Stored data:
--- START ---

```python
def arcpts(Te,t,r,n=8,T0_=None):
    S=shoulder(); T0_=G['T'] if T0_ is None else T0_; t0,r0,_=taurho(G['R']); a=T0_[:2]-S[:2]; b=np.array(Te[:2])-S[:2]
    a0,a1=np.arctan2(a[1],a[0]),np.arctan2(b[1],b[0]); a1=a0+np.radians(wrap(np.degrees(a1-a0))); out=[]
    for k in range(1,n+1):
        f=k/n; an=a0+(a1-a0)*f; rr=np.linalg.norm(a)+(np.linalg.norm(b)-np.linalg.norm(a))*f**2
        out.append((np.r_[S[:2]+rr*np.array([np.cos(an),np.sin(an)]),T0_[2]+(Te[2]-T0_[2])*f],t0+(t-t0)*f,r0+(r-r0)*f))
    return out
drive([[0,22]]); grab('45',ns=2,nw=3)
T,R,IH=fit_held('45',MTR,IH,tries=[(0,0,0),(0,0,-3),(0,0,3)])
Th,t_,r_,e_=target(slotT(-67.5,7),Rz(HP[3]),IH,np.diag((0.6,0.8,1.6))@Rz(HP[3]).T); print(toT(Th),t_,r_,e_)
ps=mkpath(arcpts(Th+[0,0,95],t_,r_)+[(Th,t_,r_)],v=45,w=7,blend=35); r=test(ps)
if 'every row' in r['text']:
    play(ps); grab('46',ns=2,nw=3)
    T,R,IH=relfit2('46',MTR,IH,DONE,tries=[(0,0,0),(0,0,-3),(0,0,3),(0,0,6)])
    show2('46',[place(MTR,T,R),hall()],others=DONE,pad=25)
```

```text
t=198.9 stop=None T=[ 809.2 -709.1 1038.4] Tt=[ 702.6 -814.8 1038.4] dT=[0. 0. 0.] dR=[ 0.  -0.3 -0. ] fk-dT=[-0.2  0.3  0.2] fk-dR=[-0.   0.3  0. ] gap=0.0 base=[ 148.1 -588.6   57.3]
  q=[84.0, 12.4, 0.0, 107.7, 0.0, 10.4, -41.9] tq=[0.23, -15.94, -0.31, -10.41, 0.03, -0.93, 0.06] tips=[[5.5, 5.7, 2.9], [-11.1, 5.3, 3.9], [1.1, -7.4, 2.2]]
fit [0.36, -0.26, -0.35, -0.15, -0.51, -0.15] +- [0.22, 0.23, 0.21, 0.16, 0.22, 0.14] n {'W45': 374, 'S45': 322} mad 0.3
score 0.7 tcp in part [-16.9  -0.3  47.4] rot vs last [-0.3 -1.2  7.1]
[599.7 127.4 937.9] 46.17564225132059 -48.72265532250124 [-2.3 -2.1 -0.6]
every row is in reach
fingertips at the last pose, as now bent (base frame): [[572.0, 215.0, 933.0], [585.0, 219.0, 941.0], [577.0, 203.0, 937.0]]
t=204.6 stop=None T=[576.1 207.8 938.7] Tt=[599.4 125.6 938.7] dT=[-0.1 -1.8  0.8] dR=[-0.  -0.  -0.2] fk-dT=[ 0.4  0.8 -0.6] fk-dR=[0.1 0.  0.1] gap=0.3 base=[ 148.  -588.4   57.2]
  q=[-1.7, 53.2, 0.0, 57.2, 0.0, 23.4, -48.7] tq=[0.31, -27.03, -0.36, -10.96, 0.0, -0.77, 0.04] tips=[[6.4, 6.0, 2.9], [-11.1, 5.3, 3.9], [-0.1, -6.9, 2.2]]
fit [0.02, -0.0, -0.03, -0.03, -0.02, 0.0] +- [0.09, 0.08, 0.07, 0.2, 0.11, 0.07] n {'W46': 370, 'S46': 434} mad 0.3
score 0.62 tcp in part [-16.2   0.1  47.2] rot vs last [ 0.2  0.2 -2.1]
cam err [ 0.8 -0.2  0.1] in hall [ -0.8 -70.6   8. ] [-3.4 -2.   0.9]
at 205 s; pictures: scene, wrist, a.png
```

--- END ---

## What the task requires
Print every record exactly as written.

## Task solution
```python
def arcpts(Te,t,r,n=8,T0_=None):
    S=shoulder(); T0_=G['T'] if T0_ is None else T0_; t0,r0,_=taurho(G['R']); a=T0_[:2]-S[:2]; b=np.array(Te[:2])-S[:2]
    a0,a1=np.arctan2(a[1],a[0]),np.arctan2(b[1],b[0]); a1=a0+np.radians(wrap(np.degrees(a1-a0))); out=[]
    for k in range(1,n+1):
        f=k/n; an=a0+(a1-a0)*f; rr=np.linalg.norm(a)+(np.linalg.norm(b)-np.linalg.norm(a))*f**2
        out.append((np.r_[S[:2]+rr*np.array([np.cos(an),np.sin(an)]),T0_[2]+(Te[2]-T0_[2])*f],t0+(t-t0)*f,r0+(r-r0)*f))
    return out
drive([[0,22]]); grab('45',ns=2,nw=3)
T,R,IH=fit_held('45',MTR,IH,tries=[(0,0,0),(0,0,-3),(0,0,3)])
Th,t_,r_,e_=target(slotT(-67.5,7),Rz(HP[3]),IH,np.diag((0.6,0.8,1.6))@Rz(HP[3]).T); print(toT(Th),t_,r_,e_)
ps=mkpath(arcpts(Th+[0,0,95],t_,r_)+[(Th,t_,r_)],v=45,w=7,blend=35); r=test(ps)
if 'every row' in r['text']:
    play(ps); grab('46',ns=2,nw=3)
    T,R,IH=relfit2('46',MTR,IH,DONE,tries=[(0,0,0),(0,0,-3),(0,0,3),(0,0,6)])
    show2('46',[place(MTR,T,R),hall()],others=DONE,pad=25)
```

```text
t=198.9 stop=None T=[ 809.2 -709.1 1038.4] Tt=[ 702.6 -814.8 1038.4] dT=[0. 0. 0.] dR=[ 0.  -0.3 -0. ] fk-dT=[-0.2  0.3  0.2] fk-dR=[-0.   0.3  0. ] gap=0.0 base=[ 148.1 -588.6   57.3]
  q=[84.0, 12.4, 0.0, 107.7, 0.0, 10.4, -41.9] tq=[0.23, -15.94, -0.31, -10.41, 0.03, -0.93, 0.06] tips=[[5.5, 5.7, 2.9], [-11.1, 5.3, 3.9], [1.1, -7.4, 2.2]]
fit [0.36, -0.26, -0.35, -0.15, -0.51, -0.15] +- [0.22, 0.23, 0.21, 0.16, 0.22, 0.14] n {'W45': 374, 'S45': 322} mad 0.3
score 0.7 tcp in part [-16.9  -0.3  47.4] rot vs last [-0.3 -1.2  7.1]
[599.7 127.4 937.9] 46.17564225132059 -48.72265532250124 [-2.3 -2.1 -0.6]
every row is in reach
fingertips at the last pose, as now bent (base frame): [[572.0, 215.0, 933.0], [585.0, 219.0, 941.0], [577.0, 203.0, 937.0]]
t=204.6 stop=None T=[576.1 207.8 938.7] Tt=[599.4 125.6 938.7] dT=[-0.1 -1.8  0.8] dR=[-0.  -0.  -0.2] fk-dT=[ 0.4  0.8 -0.6] fk-dR=[0.1 0.  0.1] gap=0.3 base=[ 148.  -588.4   57.2]
  q=[-1.7, 53.2, 0.0, 57.2, 0.0, 23.4, -48.7] tq=[0.31, -27.03, -0.36, -10.96, 0.0, -0.77, 0.04] tips=[[6.4, 6.0, 2.9], [-11.1, 5.3, 3.9], [-0.1, -6.9, 2.2]]
fit [0.02, -0.0, -0.03, -0.03, -0.02, 0.0] +- [0.09, 0.08, 0.07, 0.2, 0.11, 0.07] n {'W46': 370, 'S46': 434} mad 0.3
score 0.62 tcp in part [-16.2   0.1  47.2] rot vs last [ 0.2  0.2 -2.1]
cam err [ 0.8 -0.2  0.1] in hall [ -0.8 -70.6   8. ] [-3.4 -2.   0.9]
at 205 s; pictures: scene, wrist, a.png
```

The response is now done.